On June 23, 2008, Brazil’s Congress published Law 11,727/2008, which, effective as of January 1, 2009, will amend Brazil’s transfer pricing regulations and expand the legal definition of tax havens. The surprising news in all of this is that it is widely believed that these changes were made specifically so that the exotic state of Delaware could be designated as a tax haven, or at least a jurisdiction with the characteristics of one.
Yes, you read that right – Delaware – the second-smallest state in the United States. The state which elected Joe Biden, Barack Obama’s vice presidential running mate, as a United States senator, may be designated by Brazil as a fiscal paradise, just like the Cayman Islands, Panama, the British Virgin Islands and Bermuda.
At this point, Brazil’s tax authorities still need to adopt an expanded definition of tax havens, review its existing list of blacklisted jurisdictions and decide if it wants to add or remove any countries or locations. So, until Brazil’s IRS issues a new list of tax havens to implement this legislation, something which it is expected to do by the end of this year, Delaware will remain something of a tax haven in waiting, or at least in the minds of many Brazilian lawyers and tax advisors.
Now that you’ve wrapped your head around the seeming absurdity of Delaware being designated a tax haven, particularly if you happen to live there, you’re no doubt wondering why in the world would Brazil want to designate Delaware as a tax haven. Before we address that issue, let’s first take a look at what I’m calling the so what aspect of this legislation or why do I care if Brazil designates Delaware as a tax haven.

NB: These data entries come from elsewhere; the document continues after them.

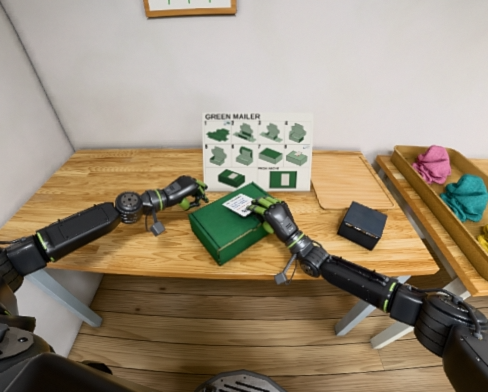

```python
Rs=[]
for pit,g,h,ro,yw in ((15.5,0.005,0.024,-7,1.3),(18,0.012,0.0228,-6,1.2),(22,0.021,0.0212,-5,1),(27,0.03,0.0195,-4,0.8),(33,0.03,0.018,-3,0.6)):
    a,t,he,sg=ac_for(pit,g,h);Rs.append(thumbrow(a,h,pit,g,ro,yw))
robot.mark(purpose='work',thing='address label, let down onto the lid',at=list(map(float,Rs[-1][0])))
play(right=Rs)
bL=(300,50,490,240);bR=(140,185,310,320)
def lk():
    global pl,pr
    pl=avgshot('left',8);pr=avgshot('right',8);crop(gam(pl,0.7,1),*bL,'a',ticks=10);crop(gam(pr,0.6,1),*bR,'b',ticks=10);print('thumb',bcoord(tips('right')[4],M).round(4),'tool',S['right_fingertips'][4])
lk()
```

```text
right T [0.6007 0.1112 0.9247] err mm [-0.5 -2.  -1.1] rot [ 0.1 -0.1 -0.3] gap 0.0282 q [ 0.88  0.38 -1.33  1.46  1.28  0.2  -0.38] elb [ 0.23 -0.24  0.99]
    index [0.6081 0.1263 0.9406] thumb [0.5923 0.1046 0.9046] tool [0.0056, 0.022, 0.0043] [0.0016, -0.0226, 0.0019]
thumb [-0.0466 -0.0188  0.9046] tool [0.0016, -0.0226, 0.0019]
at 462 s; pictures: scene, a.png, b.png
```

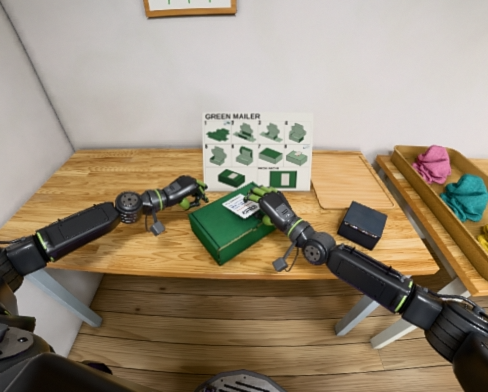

Well, Delaware being designated a tax haven or a jurisdiction with the characteristics of one, would have a dramatic impact on the tax rates Brazil levies on certain payments made to persons or companies located in Delaware. Interest and royalty payments, as well as payments for service fees to companies or persons located in Delaware would be subject to 25% withholding tax rather than the general 15% rate.
Capital gains taxes applicable to the sale of the shares of Brazilian companies by residents of Delaware would also be increased. And payments made to non-related parties located in Delaware would be treated as if they were payments made to related parties, and be subject to higher tax rates as well.
Those are some of the consequences of Delaware being blacklisted. Now let’s take a look at how Brazil expanded the definition of tax havens. Prior to the enactment of this legislation, tax havens were defined as countries or locations that didn’t tax income or taxed it at a maximum rate of up to 20%. Law 11,727/2008 broadens this definition to include jurisdictions which don’t permit access to information about a legal entity’s shareholders, members or partners, how much equity they own, or the identity of its nonresident beneficial owners.
Basically, if a jurisdiction doesn’t require and permit access to a registry of the shareholder, members and partners of legal entities located there, then such jurisdiction may be designated as a jurisdiction with favored taxation or a tax haven.
Well, as it turns out Delaware is such a jurisdiction. For instance, when you create a limited liability company or LLC in Delaware you are not required to list the equity participants, called members, in the document you file with the state to form the LLC. Nor are you required to file, register or disclose the LLC Agreement in which the members and their equity participation in the LLC are designated.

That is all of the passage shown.